Die Annahme eines Irrtums bei der Erblasserin ist ferner deshalb nicht fern liegend, weil sie - worauf die Beteiligte zu 1 mehrfach hingewiesen hat - anlässlich der amtsärztlichen Untersuchung im Rahmen des Betreuungsverfahrens am 20.1.1993 dem Arzt des staatlichen Gesundheitsamts mitteilte, sie habe vor Jahren ein Testament angefertigt, in welchem sie ihre Tochter (die Beteiligte zu 1) als Haupterbin vorgesehen hätte, weil sie sich seit dem Tod ihres Mannes vermehrt um sie gekümmert habe. Die Erblasserin ging bei ihrer Mitteilung an den untersuchenden Arzt am 20.1.1993 offenbar davon aus, dass dieses Testament noch gültig sei. Über eine Rücknahme dieser letztwilligen Verfügung aus der amtlichen Verwahrung findet sich in der wiedergegebenen Exploration des Arztes nichts. Zwar ist zu berücksichtigen, dass bei der ärztlichen Untersuchung im Rahmen des Betreuungsverfahrens die Beteiligte zu 1 zugegen war und die Erblasserin möglicherweise die Rücknahme des Testaments nicht vertiefen wollte. Die Erblasserin hat im Rahmen der Untersuchung ihr Testament allerdings von sich aus angesprochen. Wäre ihr bewusst gewesen, dass das Testament nicht mehr gilt, und hätte sie die Beteiligte zu 1 nicht von der Rücknahme in Kenntnis setzen wollen, hätte sie das Thema gegenüber dem explorierenden Arzt nicht detailliert mit einem eindeutigen Inhalt ansprechen müssen.
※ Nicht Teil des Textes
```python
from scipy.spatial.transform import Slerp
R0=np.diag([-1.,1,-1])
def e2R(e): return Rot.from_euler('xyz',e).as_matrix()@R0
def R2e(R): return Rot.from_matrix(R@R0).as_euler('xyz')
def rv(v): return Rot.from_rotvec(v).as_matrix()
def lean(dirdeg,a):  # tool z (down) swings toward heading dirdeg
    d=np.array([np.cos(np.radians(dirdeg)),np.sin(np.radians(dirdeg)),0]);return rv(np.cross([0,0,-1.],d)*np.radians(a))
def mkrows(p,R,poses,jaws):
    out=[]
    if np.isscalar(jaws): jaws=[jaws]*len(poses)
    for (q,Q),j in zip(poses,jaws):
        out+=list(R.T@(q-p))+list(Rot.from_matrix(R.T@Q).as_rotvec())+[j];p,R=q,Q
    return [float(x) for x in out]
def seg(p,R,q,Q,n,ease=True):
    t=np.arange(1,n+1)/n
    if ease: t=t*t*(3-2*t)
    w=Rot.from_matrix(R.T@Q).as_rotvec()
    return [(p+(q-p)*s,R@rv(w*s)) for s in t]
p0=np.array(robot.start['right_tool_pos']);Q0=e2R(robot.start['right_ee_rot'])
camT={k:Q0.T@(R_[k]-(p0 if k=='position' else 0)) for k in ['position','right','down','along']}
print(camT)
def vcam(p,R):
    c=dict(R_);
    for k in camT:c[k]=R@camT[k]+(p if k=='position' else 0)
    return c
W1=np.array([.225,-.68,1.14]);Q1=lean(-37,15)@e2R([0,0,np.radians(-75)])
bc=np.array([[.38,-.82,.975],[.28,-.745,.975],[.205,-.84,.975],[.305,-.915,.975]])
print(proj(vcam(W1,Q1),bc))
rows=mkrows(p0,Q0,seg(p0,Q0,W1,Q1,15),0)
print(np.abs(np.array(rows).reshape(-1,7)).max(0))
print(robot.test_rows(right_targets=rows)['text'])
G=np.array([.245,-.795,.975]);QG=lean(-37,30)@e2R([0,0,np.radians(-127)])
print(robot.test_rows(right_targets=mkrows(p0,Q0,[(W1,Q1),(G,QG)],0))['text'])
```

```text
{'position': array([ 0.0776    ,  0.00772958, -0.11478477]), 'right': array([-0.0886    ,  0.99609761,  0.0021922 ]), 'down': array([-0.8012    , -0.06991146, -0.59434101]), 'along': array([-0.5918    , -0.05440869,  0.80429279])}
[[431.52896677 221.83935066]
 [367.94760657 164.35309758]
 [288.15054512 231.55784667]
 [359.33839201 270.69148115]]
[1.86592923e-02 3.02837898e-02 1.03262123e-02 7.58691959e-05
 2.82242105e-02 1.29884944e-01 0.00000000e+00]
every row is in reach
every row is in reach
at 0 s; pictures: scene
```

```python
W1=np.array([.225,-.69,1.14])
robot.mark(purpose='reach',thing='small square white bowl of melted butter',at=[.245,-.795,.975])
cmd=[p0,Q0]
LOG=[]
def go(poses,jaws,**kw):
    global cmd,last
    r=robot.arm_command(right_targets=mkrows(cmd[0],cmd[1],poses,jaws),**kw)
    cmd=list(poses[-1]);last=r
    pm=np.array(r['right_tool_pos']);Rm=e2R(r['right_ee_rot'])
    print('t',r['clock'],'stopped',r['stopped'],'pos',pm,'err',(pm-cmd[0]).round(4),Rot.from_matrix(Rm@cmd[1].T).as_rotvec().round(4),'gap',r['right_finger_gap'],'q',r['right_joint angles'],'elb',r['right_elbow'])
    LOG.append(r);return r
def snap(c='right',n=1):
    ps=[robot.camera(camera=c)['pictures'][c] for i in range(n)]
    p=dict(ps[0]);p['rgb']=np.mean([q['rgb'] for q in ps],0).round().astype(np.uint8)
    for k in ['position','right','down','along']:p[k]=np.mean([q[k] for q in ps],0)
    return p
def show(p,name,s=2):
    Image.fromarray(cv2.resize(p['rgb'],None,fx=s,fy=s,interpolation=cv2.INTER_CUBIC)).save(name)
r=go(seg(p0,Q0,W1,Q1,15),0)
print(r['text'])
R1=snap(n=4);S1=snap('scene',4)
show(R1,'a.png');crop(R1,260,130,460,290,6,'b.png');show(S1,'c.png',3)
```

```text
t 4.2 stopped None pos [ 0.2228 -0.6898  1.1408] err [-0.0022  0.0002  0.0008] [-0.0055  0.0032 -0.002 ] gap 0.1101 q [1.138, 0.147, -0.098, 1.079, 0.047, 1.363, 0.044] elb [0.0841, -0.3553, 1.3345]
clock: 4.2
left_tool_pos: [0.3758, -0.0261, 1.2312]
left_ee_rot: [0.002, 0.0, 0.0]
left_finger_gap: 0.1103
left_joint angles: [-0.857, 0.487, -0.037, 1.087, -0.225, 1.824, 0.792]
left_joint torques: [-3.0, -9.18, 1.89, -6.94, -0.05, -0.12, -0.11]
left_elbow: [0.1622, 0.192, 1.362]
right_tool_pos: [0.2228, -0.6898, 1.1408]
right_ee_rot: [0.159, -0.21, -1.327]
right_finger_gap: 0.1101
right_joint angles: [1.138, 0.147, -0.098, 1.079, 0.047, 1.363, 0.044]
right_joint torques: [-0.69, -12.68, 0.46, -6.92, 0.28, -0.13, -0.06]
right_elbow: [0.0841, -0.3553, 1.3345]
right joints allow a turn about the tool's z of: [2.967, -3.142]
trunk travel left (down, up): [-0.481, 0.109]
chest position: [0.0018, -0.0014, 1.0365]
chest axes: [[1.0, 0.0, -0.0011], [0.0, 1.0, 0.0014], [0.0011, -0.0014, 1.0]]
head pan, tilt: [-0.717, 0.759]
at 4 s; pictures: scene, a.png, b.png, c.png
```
Auffällig ist jedenfalls, dass weder das Schreiben des Rechtsvertreters der Erblasserin vom 23.12.1992 noch der Bericht über die Untersuchung vom 20.1.1993 den Umstand des bewussten Widerrufs auch nur andeuten, obwohl beide Ereignisse verhältnismäßig zeitnah zur Rücknahme des Testaments aus der amtlichen Verwahrung angesiedelt und in beiden schriftlichen Zeugnissen jeweils Aussagen zur Regelung des Nachlasses der Erblasserin enthalten sind.

3. Für das weitere Verfahren ist darauf hinzuweisen, dass der Geschäftswert des Beschwerdeverfahrens lediglich mit ein Viertel des Nachlasswertes angesetzt werden kann, da bei der Bewertung des Interesses der Beteiligten zu 1 am Erfolg ihres Rechtsmittels der Pflichtteilsanspruch des Beteiligten zu 2 in Höhe von ein Viertel des Nachlasswertes zu berücksichtigen ist.